Vehicular traffic within the subdivision makes its way to the major thoroughfares surrounding it by traversing several main internal roads. Regent Street runs east-west through the district from Midvale Boulevard to Whitney Way. Hill Farm’s other main internal roads were all developed as part of the subdivision: Segoe Road runs south through Hill Farms from University Avenue to Mineral Point Road and beyond; Eau Claire Avenue runs south into Hill Farms from Old Middleton Road; South Hill Drive runs west from Segoe Road to Whitney Way and beyond; and Racine Road/Pepin Place runs north from Mineral Point Road into Hill Farms. The streets within the Hill Farms subdivision itself were named after various Wisconsin counties, this being a nod to the University’s state-wide mission, the exceptions being Segoe Road, which was named after Ladislas Segoe, a prominent Cincinnati, Ohio urban planner who had developed a comprehensive plan for the City of Madison in 1939, and Cheyenne Trail and Cheyenne Circle, private land that was brought into the development.
Once the new master plan was approved, the development process began. The University hired the Madison-based engineering firm of Mead & Hunt to design the subdivision’s infrastructure and supervise its construction. Next, the University borrowed funds from the State Building Commission to finance the construction of these same roads and utilities with the understanding that these funds would be paid back from the proceeds from the sales of the lots.8 The first portion of Hill Farms was platted in October of 1955 and it set the pattern for all the eleven plats that would follow. This original plat partially encircled the land on Waukesha Street that the city had purchased as a school site and it featured curvilinear streets, concrete curb and gutter, broad terraces, and concrete sidewalks, underneath all of which were the necessary storm sewers and water and gas lines.9 In addition, paved concrete walkways or cut-throughs that cut across the elongated blocks that characterize the subdivision were also built to facilitate the movement of pedestrians and school children through the district. These pathways are still very much in use today.10 All of this was implemented by the University, with the City being in charge of putting in street trees on the terraces and street lighting. The landscaping of the individual lots was left to the homeowners themselves. Early photos show that most of these yards consisted at first of mown lawn with newly planted shade and ornamental trees and shrubs. The same photos also show that in the early years most of the rear yards in the subdivision were unfenced.
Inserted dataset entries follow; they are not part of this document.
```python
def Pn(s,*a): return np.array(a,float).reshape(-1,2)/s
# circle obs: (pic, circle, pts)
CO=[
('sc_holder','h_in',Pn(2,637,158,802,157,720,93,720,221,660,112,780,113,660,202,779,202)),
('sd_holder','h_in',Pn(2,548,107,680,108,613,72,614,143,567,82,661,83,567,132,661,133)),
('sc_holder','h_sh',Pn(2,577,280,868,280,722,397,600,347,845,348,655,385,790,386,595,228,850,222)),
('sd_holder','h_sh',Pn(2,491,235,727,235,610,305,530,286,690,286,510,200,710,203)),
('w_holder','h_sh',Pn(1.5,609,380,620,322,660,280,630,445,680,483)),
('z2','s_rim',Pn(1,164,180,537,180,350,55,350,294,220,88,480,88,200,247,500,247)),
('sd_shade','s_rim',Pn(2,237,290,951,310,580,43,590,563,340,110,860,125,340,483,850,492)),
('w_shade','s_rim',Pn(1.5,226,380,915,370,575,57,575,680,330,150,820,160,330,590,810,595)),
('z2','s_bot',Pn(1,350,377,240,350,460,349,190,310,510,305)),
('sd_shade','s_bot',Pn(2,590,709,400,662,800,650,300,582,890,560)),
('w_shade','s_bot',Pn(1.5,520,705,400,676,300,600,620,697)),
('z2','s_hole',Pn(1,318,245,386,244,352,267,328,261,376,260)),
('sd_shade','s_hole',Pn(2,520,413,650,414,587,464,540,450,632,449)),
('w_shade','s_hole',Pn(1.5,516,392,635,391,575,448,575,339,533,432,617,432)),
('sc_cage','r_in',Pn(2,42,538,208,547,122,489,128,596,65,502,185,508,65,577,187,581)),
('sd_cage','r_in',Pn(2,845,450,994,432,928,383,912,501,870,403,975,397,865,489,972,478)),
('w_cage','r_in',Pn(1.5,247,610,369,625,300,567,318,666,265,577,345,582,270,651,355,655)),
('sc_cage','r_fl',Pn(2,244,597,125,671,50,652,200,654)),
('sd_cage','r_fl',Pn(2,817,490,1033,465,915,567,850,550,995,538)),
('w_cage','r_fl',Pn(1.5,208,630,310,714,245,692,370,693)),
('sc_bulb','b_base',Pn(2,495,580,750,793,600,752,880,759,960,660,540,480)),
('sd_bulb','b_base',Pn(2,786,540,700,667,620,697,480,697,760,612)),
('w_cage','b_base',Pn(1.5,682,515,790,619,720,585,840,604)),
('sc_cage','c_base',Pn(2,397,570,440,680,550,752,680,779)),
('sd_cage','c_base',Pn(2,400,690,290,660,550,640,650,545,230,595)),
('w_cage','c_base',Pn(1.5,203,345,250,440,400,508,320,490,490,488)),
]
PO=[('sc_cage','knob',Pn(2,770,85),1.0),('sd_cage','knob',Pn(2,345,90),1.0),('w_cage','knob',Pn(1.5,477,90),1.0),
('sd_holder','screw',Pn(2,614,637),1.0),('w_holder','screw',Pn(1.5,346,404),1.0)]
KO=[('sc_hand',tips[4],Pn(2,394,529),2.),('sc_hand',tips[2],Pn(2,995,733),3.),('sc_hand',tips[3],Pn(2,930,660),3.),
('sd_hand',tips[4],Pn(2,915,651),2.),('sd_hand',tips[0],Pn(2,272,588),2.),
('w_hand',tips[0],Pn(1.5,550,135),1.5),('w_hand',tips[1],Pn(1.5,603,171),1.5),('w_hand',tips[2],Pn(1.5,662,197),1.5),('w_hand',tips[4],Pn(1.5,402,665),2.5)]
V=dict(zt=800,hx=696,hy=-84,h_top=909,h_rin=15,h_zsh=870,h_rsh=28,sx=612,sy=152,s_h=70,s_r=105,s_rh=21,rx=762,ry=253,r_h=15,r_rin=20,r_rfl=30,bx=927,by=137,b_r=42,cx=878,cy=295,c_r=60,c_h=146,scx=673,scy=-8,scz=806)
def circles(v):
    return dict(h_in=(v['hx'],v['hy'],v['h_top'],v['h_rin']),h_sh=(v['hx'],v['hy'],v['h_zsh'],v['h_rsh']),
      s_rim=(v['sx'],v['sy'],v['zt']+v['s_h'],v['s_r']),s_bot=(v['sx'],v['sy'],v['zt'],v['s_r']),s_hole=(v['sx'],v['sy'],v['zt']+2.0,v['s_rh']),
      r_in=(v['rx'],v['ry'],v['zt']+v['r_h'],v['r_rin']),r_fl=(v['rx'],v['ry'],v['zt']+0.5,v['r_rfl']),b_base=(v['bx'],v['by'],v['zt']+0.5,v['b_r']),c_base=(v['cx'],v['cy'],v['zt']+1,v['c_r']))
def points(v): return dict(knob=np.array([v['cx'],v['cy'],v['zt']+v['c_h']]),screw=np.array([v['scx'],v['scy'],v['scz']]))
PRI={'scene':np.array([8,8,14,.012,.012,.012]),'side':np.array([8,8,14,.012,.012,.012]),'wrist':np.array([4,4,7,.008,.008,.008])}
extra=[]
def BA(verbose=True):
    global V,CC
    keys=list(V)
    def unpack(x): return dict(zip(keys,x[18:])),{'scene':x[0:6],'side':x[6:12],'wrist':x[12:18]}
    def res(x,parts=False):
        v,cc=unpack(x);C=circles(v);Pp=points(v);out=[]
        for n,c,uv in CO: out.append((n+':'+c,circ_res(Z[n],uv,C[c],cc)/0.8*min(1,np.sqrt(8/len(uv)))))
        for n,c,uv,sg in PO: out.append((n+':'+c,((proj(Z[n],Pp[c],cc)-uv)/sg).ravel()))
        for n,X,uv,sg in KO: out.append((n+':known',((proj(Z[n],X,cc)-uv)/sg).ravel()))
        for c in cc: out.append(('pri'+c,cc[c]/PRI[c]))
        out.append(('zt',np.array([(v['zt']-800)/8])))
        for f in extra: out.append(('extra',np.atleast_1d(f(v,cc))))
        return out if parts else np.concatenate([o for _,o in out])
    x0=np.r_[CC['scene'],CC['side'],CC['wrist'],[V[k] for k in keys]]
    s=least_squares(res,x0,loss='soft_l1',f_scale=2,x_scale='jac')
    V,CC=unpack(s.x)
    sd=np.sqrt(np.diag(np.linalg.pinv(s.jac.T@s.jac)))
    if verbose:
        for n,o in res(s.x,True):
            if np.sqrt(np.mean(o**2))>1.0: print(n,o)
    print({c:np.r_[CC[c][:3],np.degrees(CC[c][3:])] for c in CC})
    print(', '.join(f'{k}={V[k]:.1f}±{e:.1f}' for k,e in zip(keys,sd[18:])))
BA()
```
At the same time that Hill Farm’s first plat was being developed, its lots sold and houses built, the first open space in the subdivision was also being created, this being the 23-acre grounds of the new and still highly intact Charles R. Van Hise Elementary and Middle School. These grounds were essentially given over to mown lawn on which playing fields for various sports have been developed, but there are also several concrete parking lots located near the school as well. In 1960, neighborhood pressure and activism resulted in several lots located across N. Eau Claire Avenue from the future Rennebohm Park being given to the Hill Farms Swim Club. The construction of the pool and the bathhouse of this club was financed by the club members themselves and this semi-private recreational resource is still very much in operation today. In 1961, more open space was developed in the district between Regent Street and Sheboygan Avenue when construction of the 20-acre Oscar Rennebohm Park began. This land had been purchased by the City in 1955; its grounds stretch all the way from N. Segoe Road to N. Eau Claire Avenue, and like the school grounds, this park is a large green space with mown grass. Tennis courts were built afterwards in the northwest corner of the park as was a large, twelve-sided Contemporary style shelter house replete with restrooms. A recently completed paved path runs from N. Segoe Road westward through the park and around the shelter house before exiting onto both N. Eau Claire Avenue and Regent Street.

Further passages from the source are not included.